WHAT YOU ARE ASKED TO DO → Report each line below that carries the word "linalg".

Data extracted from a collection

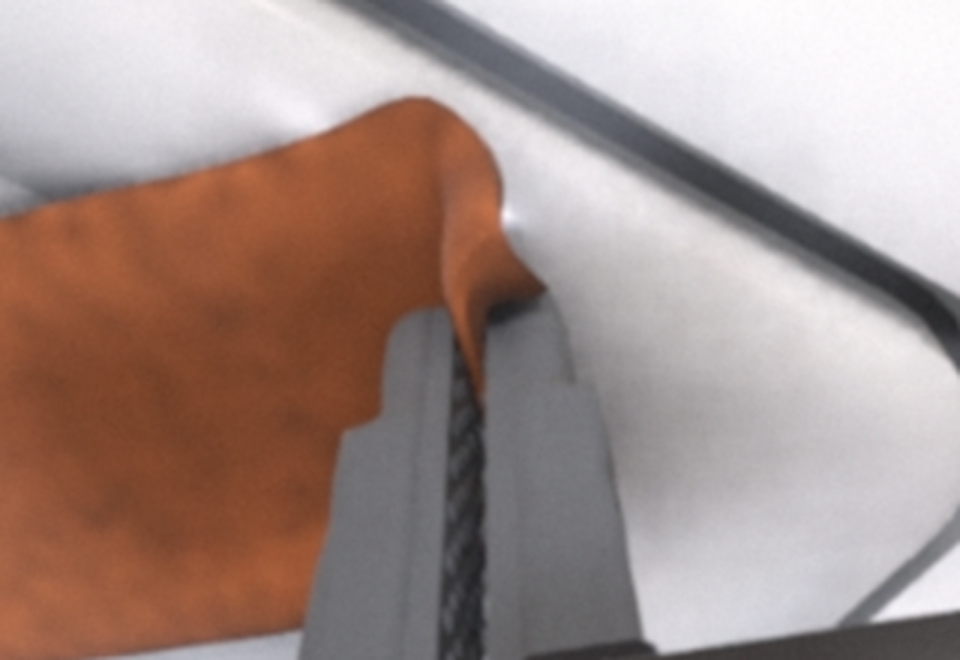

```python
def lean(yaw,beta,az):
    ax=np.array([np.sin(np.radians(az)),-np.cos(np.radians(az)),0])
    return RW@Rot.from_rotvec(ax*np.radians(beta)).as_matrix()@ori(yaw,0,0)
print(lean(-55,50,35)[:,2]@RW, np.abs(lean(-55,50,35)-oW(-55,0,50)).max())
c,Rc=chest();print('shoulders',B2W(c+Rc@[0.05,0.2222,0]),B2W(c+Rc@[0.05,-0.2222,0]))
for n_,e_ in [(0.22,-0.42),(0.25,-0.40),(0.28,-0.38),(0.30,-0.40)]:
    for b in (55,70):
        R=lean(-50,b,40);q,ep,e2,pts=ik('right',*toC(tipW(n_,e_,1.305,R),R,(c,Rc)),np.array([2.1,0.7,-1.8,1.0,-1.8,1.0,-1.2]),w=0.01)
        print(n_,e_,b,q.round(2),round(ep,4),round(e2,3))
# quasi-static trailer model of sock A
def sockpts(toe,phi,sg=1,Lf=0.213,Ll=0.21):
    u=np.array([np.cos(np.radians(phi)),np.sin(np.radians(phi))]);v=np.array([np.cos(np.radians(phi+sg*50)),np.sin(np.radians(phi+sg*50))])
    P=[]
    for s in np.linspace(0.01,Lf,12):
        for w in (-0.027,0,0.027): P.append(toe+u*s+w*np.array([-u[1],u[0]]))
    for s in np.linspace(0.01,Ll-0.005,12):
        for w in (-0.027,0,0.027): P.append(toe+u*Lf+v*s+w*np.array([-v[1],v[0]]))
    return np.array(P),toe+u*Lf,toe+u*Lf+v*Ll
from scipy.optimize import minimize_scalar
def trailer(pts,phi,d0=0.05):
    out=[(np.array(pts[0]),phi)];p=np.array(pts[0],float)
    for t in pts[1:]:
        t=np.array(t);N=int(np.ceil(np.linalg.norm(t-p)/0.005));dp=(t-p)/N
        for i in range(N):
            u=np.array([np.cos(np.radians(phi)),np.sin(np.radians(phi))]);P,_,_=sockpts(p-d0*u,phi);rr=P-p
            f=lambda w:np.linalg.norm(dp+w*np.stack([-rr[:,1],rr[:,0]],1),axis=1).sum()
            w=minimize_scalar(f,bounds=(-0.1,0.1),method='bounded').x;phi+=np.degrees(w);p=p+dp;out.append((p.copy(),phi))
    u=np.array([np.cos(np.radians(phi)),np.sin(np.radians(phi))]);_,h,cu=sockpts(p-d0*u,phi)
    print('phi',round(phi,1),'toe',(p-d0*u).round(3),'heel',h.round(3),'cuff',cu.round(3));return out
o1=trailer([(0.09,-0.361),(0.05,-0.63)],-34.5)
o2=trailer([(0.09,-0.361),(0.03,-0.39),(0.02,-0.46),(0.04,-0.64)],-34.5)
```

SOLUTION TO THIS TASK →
        t=np.array(t);N=int(np.ceil(np.linalg.norm(t-p)/0.005));dp=(t-p)/N
            f=lambda w:np.linalg.norm(dp+w*np.stack([-rr[:,1],rr[:,0]],1),axis=1).sum()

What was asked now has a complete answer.